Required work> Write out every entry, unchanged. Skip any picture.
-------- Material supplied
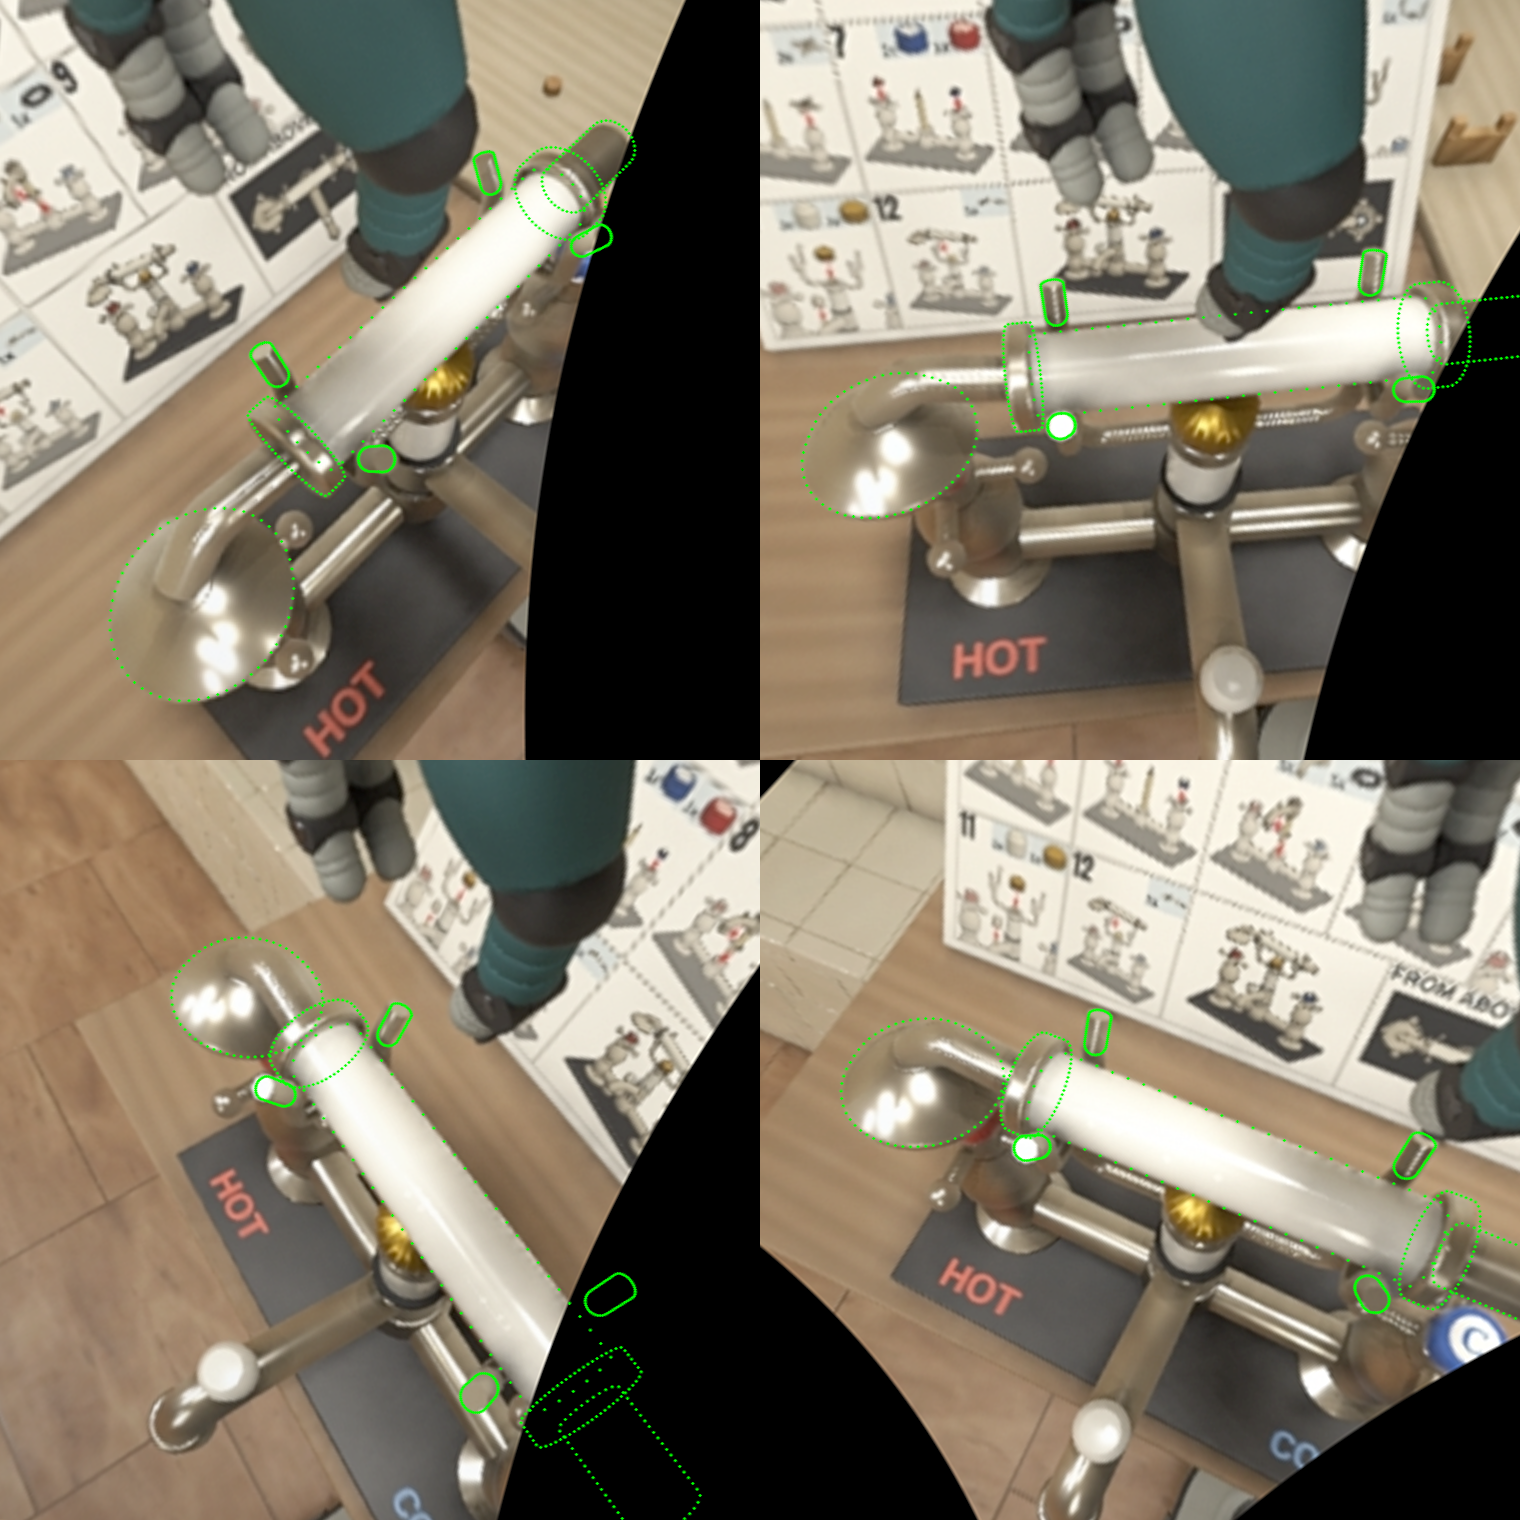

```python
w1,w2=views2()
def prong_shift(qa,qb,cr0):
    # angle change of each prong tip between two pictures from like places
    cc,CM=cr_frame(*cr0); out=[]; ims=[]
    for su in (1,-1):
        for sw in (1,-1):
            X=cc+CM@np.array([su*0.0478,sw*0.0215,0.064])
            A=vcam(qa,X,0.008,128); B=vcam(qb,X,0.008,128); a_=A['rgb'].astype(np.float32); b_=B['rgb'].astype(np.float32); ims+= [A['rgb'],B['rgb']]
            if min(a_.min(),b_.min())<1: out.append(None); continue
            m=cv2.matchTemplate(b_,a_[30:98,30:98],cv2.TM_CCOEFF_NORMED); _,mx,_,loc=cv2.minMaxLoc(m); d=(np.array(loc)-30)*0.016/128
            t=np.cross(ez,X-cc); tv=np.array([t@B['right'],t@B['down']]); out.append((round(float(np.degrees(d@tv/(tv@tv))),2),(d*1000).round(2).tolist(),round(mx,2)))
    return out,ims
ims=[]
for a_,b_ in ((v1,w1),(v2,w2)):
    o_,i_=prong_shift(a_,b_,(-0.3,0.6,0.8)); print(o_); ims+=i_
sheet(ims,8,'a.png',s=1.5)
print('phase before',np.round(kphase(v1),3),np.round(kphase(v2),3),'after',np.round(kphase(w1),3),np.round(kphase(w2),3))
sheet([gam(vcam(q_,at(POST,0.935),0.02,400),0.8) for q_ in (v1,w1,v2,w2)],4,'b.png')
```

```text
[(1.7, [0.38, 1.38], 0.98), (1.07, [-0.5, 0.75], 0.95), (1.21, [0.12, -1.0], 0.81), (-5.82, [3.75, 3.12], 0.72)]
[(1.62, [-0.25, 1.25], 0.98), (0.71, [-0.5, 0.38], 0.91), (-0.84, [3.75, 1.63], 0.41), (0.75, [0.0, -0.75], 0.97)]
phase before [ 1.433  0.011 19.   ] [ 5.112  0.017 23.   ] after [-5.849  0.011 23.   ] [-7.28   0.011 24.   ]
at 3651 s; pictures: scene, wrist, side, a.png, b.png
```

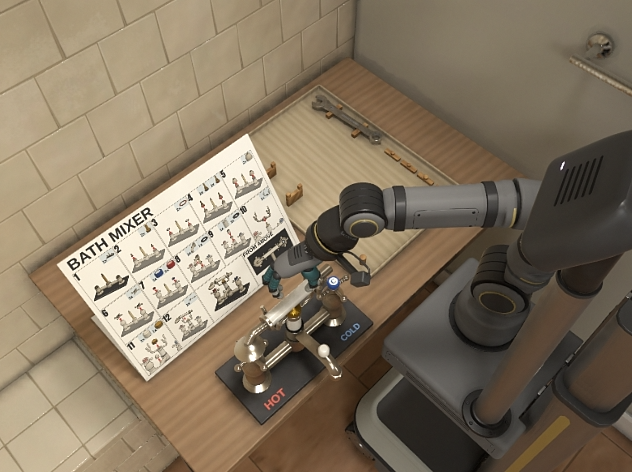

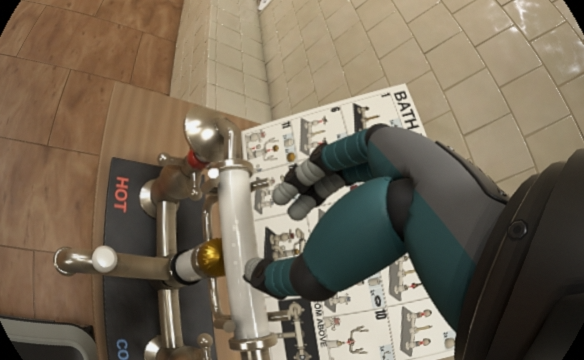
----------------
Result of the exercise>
```python
w1,w2=views2()
def prong_shift(qa,qb,cr0):
    # angle change of each prong tip between two pictures from like places
    cc,CM=cr_frame(*cr0); out=[]; ims=[]
    for su in (1,-1):
        for sw in (1,-1):
            X=cc+CM@np.array([su*0.0478,sw*0.0215,0.064])
            A=vcam(qa,X,0.008,128); B=vcam(qb,X,0.008,128); a_=A['rgb'].astype(np.float32); b_=B['rgb'].astype(np.float32); ims+= [A['rgb'],B['rgb']]
            if min(a_.min(),b_.min())<1: out.append(None); continue
            m=cv2.matchTemplate(b_,a_[30:98,30:98],cv2.TM_CCOEFF_NORMED); _,mx,_,loc=cv2.minMaxLoc(m); d=(np.array(loc)-30)*0.016/128
            t=np.cross(ez,X-cc); tv=np.array([t@B['right'],t@B['down']]); out.append((round(float(np.degrees(d@tv/(tv@tv))),2),(d*1000).round(2).tolist(),round(mx,2)))
    return out,ims
ims=[]
for a_,b_ in ((v1,w1),(v2,w2)):
    o_,i_=prong_shift(a_,b_,(-0.3,0.6,0.8)); print(o_); ims+=i_
sheet(ims,8,'a.png',s=1.5)
print('phase before',np.round(kphase(v1),3),np.round(kphase(v2),3),'after',np.round(kphase(w1),3),np.round(kphase(w2),3))
sheet([gam(vcam(q_,at(POST,0.935),0.02,400),0.8) for q_ in (v1,w1,v2,w2)],4,'b.png')
```

```text
[(1.7, [0.38, 1.38], 0.98), (1.07, [-0.5, 0.75], 0.95), (1.21, [0.12, -1.0], 0.81), (-5.82, [3.75, 3.12], 0.72)]
[(1.62, [-0.25, 1.25], 0.98), (0.71, [-0.5, 0.38], 0.91), (-0.84, [3.75, 1.63], 0.41), (0.75, [0.0, -0.75], 0.97)]
phase before [ 1.433  0.011 19.   ] [ 5.112  0.017 23.   ] after [-5.849  0.011 23.   ] [-7.28   0.011 24.   ]
at 3651 s; pictures: scene, wrist, side, a.png, b.png
```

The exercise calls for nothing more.